Jeff Turner: I was really impressed by the quality of that place. You can come back twenty-five years later, and still it seems to look and feel the same. There’s obviously more people around now; it’s more popular, and some of that is a result of the films that others and we have made. But it’s functioning and feeling very much like it did. It still feels like a wild and beautiful place.
Alex Tesar: What do you think the Great Bear Rainforest might be like if you were to revisit it twenty-five years from now?
Jeff Turner: I’m not sure. I hope it would still feel the same. There are still lots of people who are working and dedicating their lives to trying to keep it that way. There are a lot of eyes on it, and for a lot of people that live there—the Gitga’at, the Kitasoo, the Heiltsuk—that’s their home, and they don’t want it to change. There are many efforts trying to protect it and ensure the right decisions get made so that, twenty-five years on, we can get back there and it won’t feel so different. I have a lot of hope, and it feels like the potential is very much there for that to happen.

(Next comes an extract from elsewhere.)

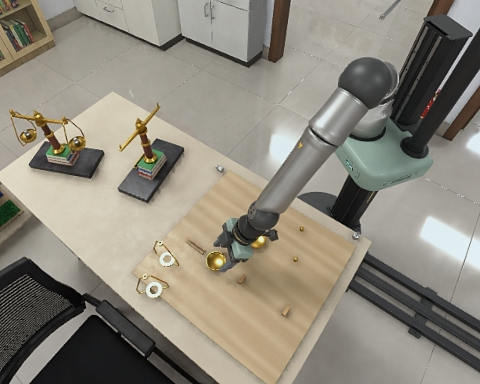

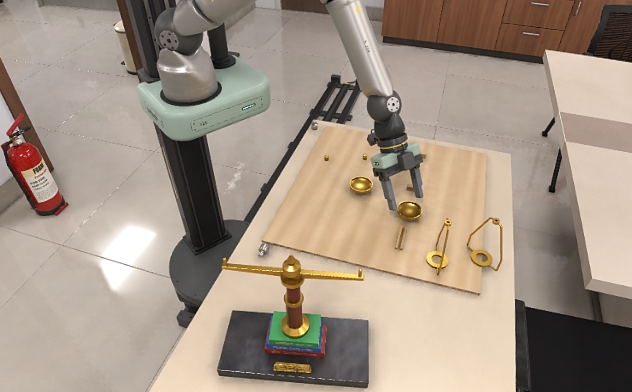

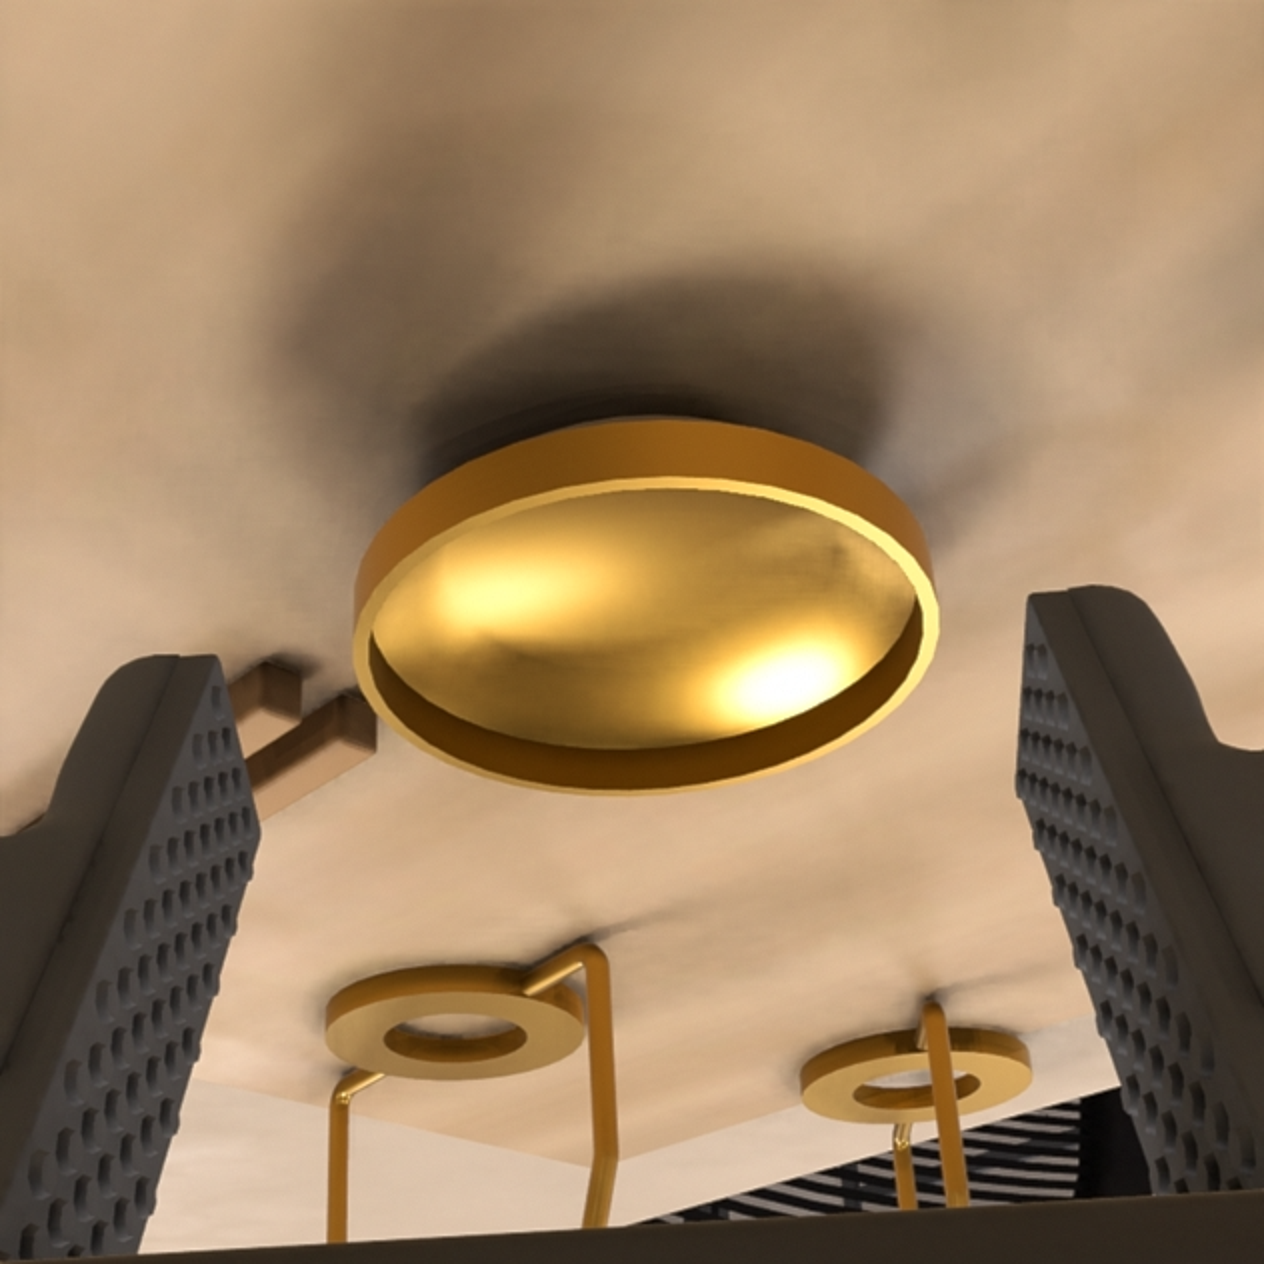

Alex Tesar: The documentary briefly mentions the impact of logging and potential future problems due with oil and gas shipping. As a filmmaker, how important is it to contextualize the places that you document within the human sphere?
Jeff Turner: It’s really important. There’s no doubt that there’s a place for beautiful nature films in and of themselves, but you have to inspire people to care about things. We can do that through spectacle and beauty, but at the same time we have to recognize that these places don’t exist in a vacuum. Humans are very much a part of this world, and things that we do have an impact. We didn’t want to make this film without mentioning that this place exists in the real world, and there are issues here. I hope people we be inspired by the beauty there is in our world and in places like the Great Bear Rainforest. There are amazing creatures out there that need our respect and attention. It’s worth reminding everyone that this is here, and when they think about the impacts that might be coming to this part of the world, perhaps they’ll remember that there are other things at stake. I also hope people come to feel something about these bears in particular; they’re very special animals and they deserve a lot of respect.